Ultimately, though, the viability of this proposal is irrelevant. Reasonable people can debate whether baseball's playoff format needs to be tweaked, but most everybody would agree that it's not the problem with baseball.

And that is really the problem here.

Once again, Manfred seems determined to fix a problem that doesn't exist while remaining apathetic about the actual issues plaguing the game.

Non-competitiveness has metastasized under Manfred's watch while ticket prices have increased, alienating fans and fueling an attendance crisis. Labor relations have become so strained that a work stoppage now seems inevitable when the current collective bargaining agreement expires following the 2021 season. In a similar vein, many minor leaguers - whose wages fall under Manfred's jurisdiction - don't make enough to live. And, of course, the game's integrity at the big-league level remains in tatters amid the seemingly unending fallout from the Houston Astros' sign-stealing scandal (and the ongoing investigation into the Boston Red Sox, who also allegedly used technology to cheat).

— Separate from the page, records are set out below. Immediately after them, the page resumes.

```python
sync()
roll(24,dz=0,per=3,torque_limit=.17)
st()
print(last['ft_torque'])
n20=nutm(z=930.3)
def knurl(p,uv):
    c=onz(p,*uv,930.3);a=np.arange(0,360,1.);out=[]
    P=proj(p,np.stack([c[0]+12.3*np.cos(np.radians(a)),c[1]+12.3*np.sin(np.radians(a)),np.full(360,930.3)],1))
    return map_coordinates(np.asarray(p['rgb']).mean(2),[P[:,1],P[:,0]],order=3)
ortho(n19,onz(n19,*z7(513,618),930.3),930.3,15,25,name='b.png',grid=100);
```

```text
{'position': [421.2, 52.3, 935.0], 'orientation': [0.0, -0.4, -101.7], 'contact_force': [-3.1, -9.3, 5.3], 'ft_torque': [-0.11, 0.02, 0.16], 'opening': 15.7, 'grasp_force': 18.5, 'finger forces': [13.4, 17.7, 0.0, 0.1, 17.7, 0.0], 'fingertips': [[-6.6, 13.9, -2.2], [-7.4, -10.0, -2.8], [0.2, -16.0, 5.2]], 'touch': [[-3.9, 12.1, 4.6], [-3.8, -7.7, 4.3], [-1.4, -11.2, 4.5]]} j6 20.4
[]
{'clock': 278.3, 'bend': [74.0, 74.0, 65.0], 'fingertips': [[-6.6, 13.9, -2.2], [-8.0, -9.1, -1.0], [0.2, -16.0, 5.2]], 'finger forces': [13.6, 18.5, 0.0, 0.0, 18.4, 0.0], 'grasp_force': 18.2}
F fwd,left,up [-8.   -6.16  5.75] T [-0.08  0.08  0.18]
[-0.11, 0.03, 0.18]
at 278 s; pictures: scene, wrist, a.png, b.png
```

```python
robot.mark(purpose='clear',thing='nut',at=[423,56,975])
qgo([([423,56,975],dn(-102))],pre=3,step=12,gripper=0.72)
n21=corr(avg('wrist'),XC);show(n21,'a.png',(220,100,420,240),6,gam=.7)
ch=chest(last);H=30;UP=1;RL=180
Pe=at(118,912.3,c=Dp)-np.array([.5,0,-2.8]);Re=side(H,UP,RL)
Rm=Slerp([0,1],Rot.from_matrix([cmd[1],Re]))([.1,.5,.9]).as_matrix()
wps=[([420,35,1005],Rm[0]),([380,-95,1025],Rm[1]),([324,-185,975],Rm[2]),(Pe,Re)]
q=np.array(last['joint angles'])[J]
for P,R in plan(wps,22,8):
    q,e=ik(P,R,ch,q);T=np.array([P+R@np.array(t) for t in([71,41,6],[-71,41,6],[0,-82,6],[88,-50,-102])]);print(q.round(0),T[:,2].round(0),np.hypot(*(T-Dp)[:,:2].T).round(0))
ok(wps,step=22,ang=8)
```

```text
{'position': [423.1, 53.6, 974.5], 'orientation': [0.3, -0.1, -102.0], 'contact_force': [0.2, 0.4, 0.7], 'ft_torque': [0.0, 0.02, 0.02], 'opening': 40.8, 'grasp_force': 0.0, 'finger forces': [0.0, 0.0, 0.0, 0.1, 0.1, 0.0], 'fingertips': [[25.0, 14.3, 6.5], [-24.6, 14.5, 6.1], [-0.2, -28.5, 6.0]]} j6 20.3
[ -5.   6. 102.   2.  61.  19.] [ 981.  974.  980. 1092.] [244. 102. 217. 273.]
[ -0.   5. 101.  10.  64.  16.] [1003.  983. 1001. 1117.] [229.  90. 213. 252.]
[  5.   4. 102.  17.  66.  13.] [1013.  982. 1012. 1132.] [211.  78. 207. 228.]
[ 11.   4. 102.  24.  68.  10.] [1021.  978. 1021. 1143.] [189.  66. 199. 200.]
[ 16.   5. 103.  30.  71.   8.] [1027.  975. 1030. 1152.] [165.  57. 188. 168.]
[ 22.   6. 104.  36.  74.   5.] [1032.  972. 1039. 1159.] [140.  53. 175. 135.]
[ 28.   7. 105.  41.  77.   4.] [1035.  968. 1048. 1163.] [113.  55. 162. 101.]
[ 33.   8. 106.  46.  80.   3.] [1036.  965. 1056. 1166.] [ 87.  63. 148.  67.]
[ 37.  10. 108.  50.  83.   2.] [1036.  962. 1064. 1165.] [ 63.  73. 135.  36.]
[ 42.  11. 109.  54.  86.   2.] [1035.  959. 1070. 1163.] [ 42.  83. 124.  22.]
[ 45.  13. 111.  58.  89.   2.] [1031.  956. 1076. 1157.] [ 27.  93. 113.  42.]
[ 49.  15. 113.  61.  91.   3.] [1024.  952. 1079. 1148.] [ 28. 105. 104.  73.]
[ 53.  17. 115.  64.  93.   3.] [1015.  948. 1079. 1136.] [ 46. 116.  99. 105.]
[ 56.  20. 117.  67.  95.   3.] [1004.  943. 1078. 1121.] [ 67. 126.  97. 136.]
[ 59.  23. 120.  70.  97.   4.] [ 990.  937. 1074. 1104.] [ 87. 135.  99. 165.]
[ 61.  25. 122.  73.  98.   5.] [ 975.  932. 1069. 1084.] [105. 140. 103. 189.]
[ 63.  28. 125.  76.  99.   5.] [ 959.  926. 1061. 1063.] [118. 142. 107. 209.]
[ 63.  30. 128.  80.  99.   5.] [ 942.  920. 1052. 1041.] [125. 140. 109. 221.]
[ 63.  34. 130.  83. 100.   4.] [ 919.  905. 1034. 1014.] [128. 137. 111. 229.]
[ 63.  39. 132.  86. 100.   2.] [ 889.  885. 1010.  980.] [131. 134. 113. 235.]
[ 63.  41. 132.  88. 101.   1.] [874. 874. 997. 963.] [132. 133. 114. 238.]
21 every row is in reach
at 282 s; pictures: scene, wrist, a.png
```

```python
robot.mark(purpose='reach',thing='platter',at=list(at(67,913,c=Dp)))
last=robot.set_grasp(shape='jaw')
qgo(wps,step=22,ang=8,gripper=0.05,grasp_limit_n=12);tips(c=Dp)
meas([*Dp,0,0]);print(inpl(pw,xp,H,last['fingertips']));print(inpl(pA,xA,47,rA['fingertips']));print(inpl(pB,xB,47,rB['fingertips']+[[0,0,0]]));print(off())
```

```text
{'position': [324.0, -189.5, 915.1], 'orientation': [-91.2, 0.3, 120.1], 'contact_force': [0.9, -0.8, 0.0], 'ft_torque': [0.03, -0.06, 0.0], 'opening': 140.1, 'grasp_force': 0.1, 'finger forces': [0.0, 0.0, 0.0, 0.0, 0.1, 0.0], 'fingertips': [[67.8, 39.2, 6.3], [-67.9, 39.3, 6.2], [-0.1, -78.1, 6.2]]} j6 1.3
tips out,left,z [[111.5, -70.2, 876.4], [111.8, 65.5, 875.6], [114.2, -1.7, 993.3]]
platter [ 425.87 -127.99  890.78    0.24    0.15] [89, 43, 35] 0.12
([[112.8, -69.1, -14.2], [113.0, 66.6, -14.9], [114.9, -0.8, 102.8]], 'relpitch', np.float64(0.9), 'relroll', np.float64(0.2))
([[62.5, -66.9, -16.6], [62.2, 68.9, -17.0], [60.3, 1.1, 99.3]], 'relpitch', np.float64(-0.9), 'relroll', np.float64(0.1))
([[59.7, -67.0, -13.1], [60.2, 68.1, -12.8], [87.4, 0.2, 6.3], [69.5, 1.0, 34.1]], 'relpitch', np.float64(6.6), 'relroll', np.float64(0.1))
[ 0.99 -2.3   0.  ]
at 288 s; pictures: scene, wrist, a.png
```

Manfred, however, doesn't seem particularly fazed by any of that. Quite the contrary: He contributed to or exacerbated many of those issues, be it with his aggressive posturing in preliminary CBA discussions and renegotiation of the agreement with minor league baseball operators, or his unwillingness to hold the guilty parties in the Astros' sign-stealing case accountable. (According to a bombshell report in The Wall Street Journal last week, Manfred had knowledge that Astros general manager Jeff Luhnow was aware of the sign stealing, yet the commissioner still characterized the plot as "player-driven" in his findings while stating that his investigation "revealed no evidence to suggest that Luhnow was aware of the banging scheme.")

These are all serious issues that have stained the reputation of Major League Baseball - and that, if properly reckoned with, would restore its image - yet Manfred would rather try to reshape the perception of the league with a gimmicky new playoff format. It's not hard to see why, either. Manfred isn't beholden to the fans, or the players, or the game itself. Manfred works for the owners, and "fixing" most of baseball's biggest outstanding issues would ultimately cut into their profits. That's unacceptable, of course, even though not a single MLB franchise is currently worth less than a billion dollars. Instead, Manfred invents a problem that he can fix.

Today, it's the postseason, and this shiny, new format is The Important Thing That Baseball Needs.